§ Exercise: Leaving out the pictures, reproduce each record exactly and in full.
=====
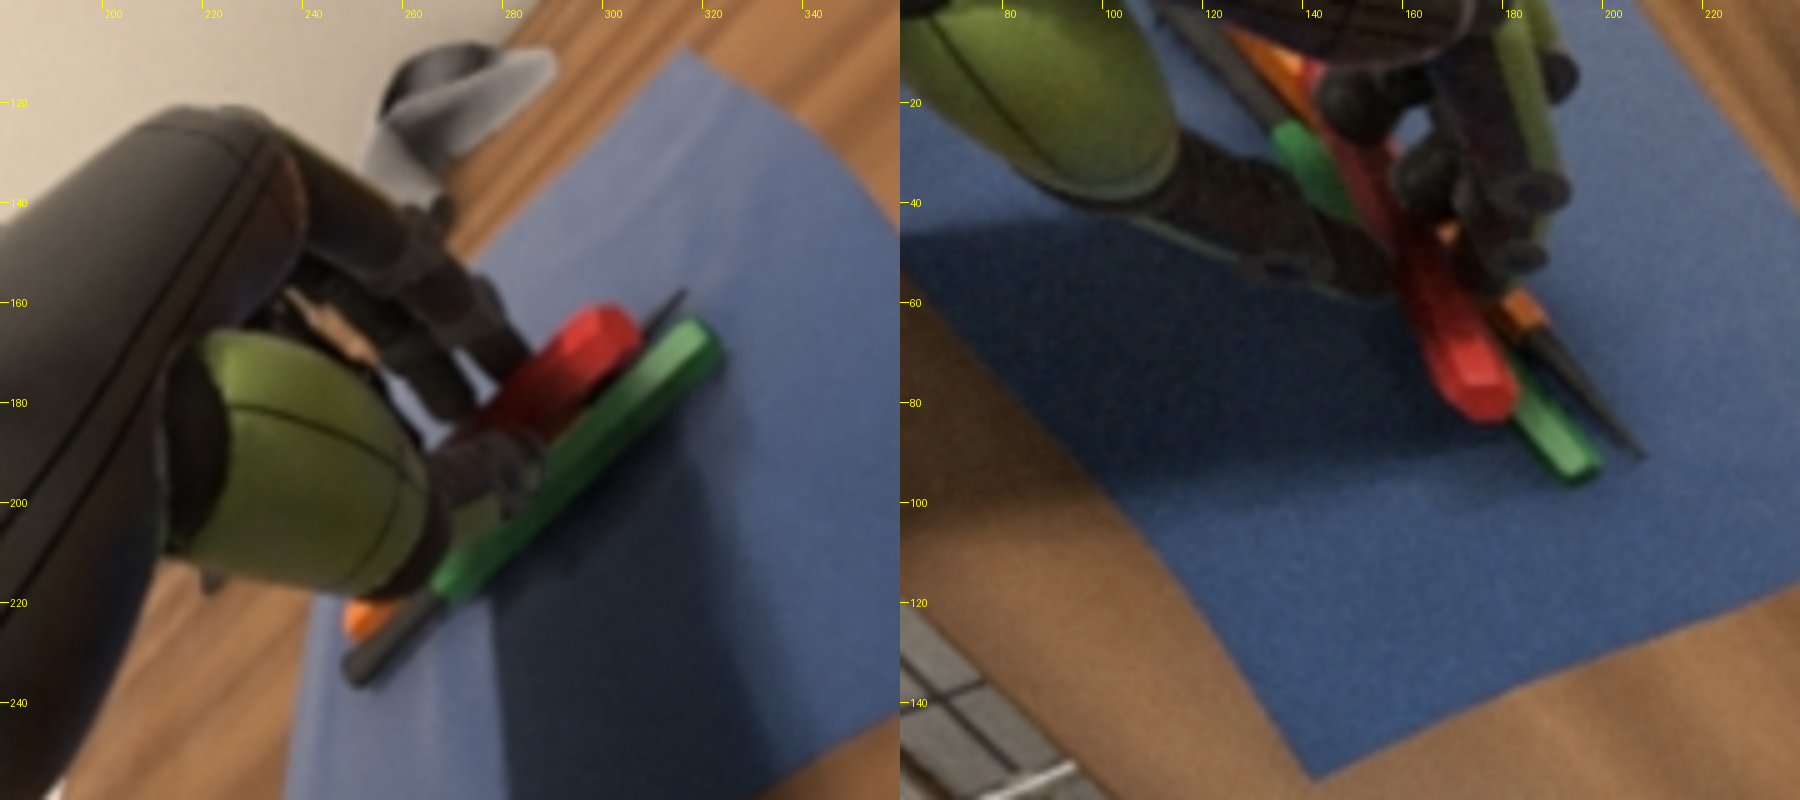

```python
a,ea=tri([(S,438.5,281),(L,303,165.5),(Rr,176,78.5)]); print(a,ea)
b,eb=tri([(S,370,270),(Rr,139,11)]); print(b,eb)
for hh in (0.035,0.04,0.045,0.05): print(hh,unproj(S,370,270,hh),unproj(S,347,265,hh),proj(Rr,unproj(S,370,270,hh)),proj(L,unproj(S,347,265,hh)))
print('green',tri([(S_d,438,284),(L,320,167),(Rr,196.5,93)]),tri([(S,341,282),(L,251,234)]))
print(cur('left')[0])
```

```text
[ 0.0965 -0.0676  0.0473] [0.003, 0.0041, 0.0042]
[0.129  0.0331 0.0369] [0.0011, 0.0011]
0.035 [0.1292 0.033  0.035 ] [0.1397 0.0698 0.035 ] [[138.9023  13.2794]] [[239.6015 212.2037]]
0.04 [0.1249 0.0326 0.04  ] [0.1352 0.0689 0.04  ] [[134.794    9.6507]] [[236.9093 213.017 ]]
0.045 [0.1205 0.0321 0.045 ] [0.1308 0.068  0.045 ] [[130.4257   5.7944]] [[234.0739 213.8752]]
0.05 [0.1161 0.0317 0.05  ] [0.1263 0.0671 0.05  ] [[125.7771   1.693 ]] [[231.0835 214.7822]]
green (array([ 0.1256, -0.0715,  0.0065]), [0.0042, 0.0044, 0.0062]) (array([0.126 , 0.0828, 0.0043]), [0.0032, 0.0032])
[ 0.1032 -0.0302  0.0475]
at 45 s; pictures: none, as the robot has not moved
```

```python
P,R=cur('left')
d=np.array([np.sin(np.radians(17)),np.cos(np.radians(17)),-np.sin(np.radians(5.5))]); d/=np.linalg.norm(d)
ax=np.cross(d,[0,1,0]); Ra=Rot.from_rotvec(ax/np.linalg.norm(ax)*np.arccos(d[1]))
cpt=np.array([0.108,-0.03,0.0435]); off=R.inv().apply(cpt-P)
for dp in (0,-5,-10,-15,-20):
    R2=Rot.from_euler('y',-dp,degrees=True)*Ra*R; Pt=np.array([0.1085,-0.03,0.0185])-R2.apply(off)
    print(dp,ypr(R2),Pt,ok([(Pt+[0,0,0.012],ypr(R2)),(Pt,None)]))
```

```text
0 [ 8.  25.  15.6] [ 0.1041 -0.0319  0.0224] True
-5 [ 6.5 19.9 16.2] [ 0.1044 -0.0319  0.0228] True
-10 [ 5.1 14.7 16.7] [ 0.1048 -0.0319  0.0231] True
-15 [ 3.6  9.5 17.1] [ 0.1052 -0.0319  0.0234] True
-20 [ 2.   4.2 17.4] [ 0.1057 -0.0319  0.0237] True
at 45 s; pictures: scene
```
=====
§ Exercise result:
```python
a,ea=tri([(S,438.5,281),(L,303,165.5),(Rr,176,78.5)]); print(a,ea)
b,eb=tri([(S,370,270),(Rr,139,11)]); print(b,eb)
for hh in (0.035,0.04,0.045,0.05): print(hh,unproj(S,370,270,hh),unproj(S,347,265,hh),proj(Rr,unproj(S,370,270,hh)),proj(L,unproj(S,347,265,hh)))
print('green',tri([(S_d,438,284),(L,320,167),(Rr,196.5,93)]),tri([(S,341,282),(L,251,234)]))
print(cur('left')[0])
```

```text
[ 0.0965 -0.0676  0.0473] [0.003, 0.0041, 0.0042]
[0.129  0.0331 0.0369] [0.0011, 0.0011]
0.035 [0.1292 0.033  0.035 ] [0.1397 0.0698 0.035 ] [[138.9023  13.2794]] [[239.6015 212.2037]]
0.04 [0.1249 0.0326 0.04  ] [0.1352 0.0689 0.04  ] [[134.794    9.6507]] [[236.9093 213.017 ]]
0.045 [0.1205 0.0321 0.045 ] [0.1308 0.068  0.045 ] [[130.4257   5.7944]] [[234.0739 213.8752]]
0.05 [0.1161 0.0317 0.05  ] [0.1263 0.0671 0.05  ] [[125.7771   1.693 ]] [[231.0835 214.7822]]
green (array([ 0.1256, -0.0715,  0.0065]), [0.0042, 0.0044, 0.0062]) (array([0.126 , 0.0828, 0.0043]), [0.0032, 0.0032])
[ 0.1032 -0.0302  0.0475]
at 45 s; pictures: none, as the robot has not moved
```

```python
P,R=cur('left')
d=np.array([np.sin(np.radians(17)),np.cos(np.radians(17)),-np.sin(np.radians(5.5))]); d/=np.linalg.norm(d)
ax=np.cross(d,[0,1,0]); Ra=Rot.from_rotvec(ax/np.linalg.norm(ax)*np.arccos(d[1]))
cpt=np.array([0.108,-0.03,0.0435]); off=R.inv().apply(cpt-P)
for dp in (0,-5,-10,-15,-20):
    R2=Rot.from_euler('y',-dp,degrees=True)*Ra*R; Pt=np.array([0.1085,-0.03,0.0185])-R2.apply(off)
    print(dp,ypr(R2),Pt,ok([(Pt+[0,0,0.012],ypr(R2)),(Pt,None)]))
```

```text
0 [ 8.  25.  15.6] [ 0.1041 -0.0319  0.0224] True
-5 [ 6.5 19.9 16.2] [ 0.1044 -0.0319  0.0228] True
-10 [ 5.1 14.7 16.7] [ 0.1048 -0.0319  0.0231] True
-15 [ 3.6  9.5 17.1] [ 0.1052 -0.0319  0.0234] True
-20 [ 2.   4.2 17.4] [ 0.1057 -0.0319  0.0237] True
at 45 s; pictures: scene
```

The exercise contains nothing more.